Does Money Matter for U.S. Inflation? Evidence from Bayesian VARs
March 1, 2008
Disclaimer: This Working Paper should not be reported as representing the views of the IMF.The views expressed in this Working Paper are those of the author(s) and do not necessarily represent those of the IMF or IMF policy. Working Papers describe research in progress by the author(s) and are published to elicit comments and to further debate
Summary
We use Bayesian estimation techniques to investigate whether money growth Granger-causes inflation in the United States.
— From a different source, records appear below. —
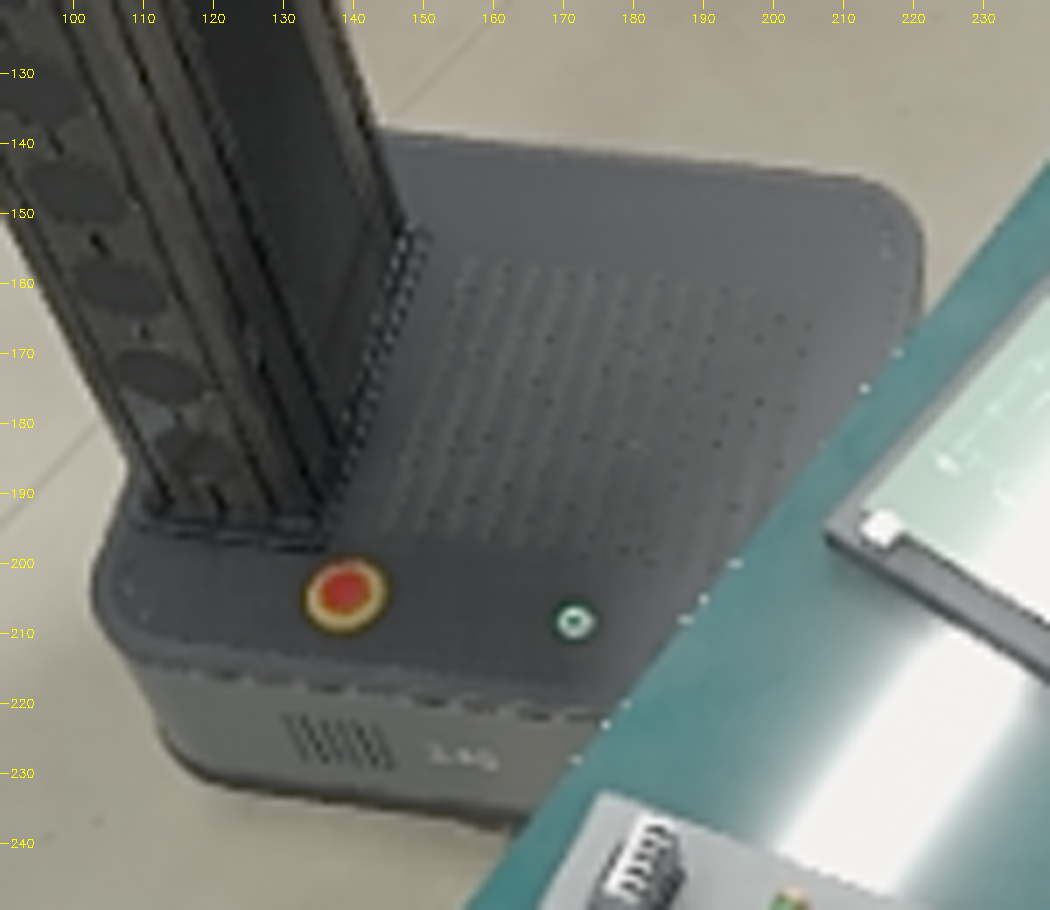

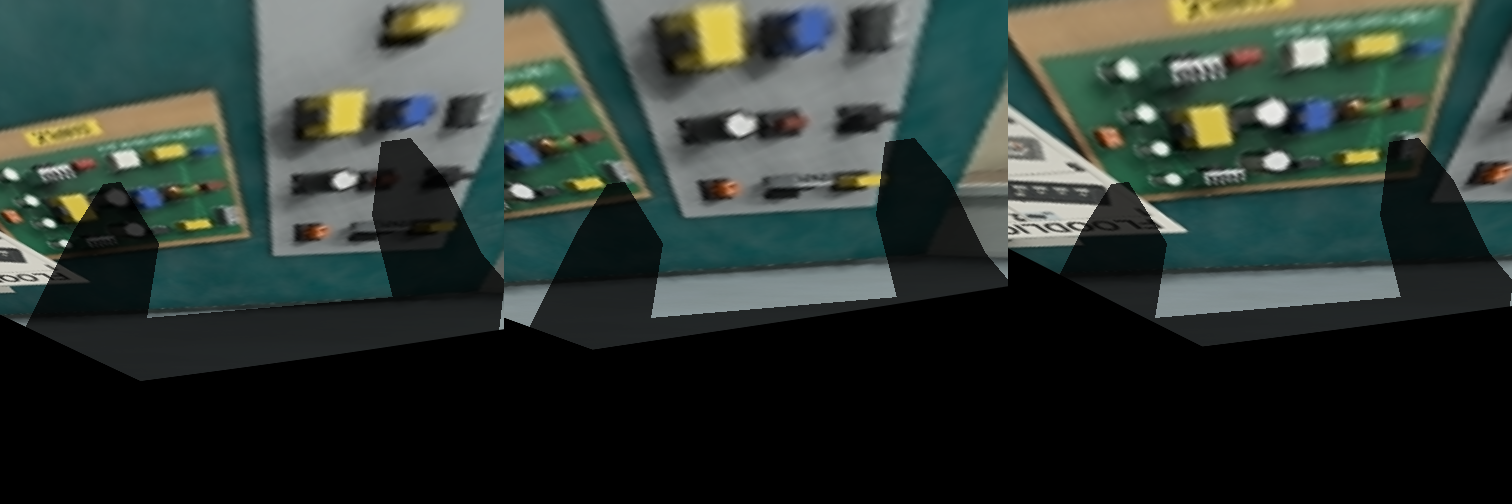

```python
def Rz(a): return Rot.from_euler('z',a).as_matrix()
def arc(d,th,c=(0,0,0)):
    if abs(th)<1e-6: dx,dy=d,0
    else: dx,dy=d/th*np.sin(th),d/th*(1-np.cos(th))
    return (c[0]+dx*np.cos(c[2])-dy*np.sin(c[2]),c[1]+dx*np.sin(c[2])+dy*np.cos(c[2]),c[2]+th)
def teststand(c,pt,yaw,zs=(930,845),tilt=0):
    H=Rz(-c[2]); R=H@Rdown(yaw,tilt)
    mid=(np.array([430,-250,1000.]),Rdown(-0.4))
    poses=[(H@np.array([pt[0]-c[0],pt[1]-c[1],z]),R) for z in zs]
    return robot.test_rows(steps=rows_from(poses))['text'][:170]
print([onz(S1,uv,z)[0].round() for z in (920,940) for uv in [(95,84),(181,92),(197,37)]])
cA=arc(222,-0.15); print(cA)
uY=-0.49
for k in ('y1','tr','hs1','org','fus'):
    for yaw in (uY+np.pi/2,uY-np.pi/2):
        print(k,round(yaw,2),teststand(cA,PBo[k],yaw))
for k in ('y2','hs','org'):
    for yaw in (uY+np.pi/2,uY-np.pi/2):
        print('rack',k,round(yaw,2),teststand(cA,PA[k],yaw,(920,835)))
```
We test for Granger-causality out-of-sample and find, perhaps surprisingly given recent theoretical arguments, that including money growth in simple VAR models of inflation does systematically improve out-of-sample forecasting accuracy. This holds for a long forecasting sample 1960-2005, as well for more recent subperiods, including the Volcker and Greenspan eras. However, the contribution of money to inflation forecasting accuracy is quantitatively limited and tends to be smaller in recent subperiods, in particular in models that also include information on real GDP growth and interest rates.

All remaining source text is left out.